|
|
|
Ask HN: How to network if I share a name with another person in the same field?
|
|
2 points
by TheAsprngHacker
2200 days ago
|
|
As I prepare for college, I would like to do more to network myself and build my career. I currently plan to go into academia and specialize in programming language theory. I have a common western first name and a common foreign last name. When I search up my name (first and last), the top results are a computer scientist at UBC who shares my first name, last name, and middle initial! What's more, this person appears to specialize in formal verification, which overlaps with PL theory. What can I do to distinguish myself? In addition, should I worry about discrimination for having a foreign last name? Should I invent an alias or nickname for myself? |
|
A few possible ideas that some people have used:
(1) Try to use a variant of your first name if it's a name that has variant spellings available, or a shorter or a longer form (Tim/Timothy, Kim/Kimberley, Will/William/Bill, Cate/Catherine/Kate/Katherine/Katy).
(2) Consider using your full middle name instead of just middle initial.
(3) Consider using your first initial and middle name instead of your first name and middle initial (like C. Wright Mills or J. Presper Eckert). This pattern is not uncommon in the English-speaking world although it is most used by people who simply don't like their first names that much.
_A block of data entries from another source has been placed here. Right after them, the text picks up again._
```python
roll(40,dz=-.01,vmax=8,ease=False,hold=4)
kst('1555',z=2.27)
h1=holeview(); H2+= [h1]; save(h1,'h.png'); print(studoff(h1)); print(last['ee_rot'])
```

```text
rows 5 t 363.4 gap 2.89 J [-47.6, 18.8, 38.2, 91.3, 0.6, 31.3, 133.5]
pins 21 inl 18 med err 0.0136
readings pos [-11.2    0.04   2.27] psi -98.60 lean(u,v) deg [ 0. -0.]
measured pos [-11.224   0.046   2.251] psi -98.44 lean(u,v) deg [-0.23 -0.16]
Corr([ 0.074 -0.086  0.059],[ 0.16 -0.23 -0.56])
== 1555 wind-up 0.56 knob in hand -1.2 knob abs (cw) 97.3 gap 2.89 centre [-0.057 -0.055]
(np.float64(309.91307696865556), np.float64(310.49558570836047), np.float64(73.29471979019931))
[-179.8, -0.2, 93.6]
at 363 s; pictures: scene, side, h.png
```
(4) If your last name is a transliteration from a different writing system (like Cyrillic or hanzi), consider using a different transliteration method so that your last name is spelled slightly differently in English.
(5) Maybe contact the other researcher to describe your situation? I imagine most people would be amused and sympathetic in this situation.
(6) Maybe adopt a second middle name so that you have two middle initials instead of one. While this still might allow for some confusion, I think most publication venues would accept it.
On the bright side, there were two different researchers at the same time in the same department at Bell Labs named Stephen R. Bourne (one of them wrote the Bourne shell, /bin/sh) and apparently both of them had successful careers. :-)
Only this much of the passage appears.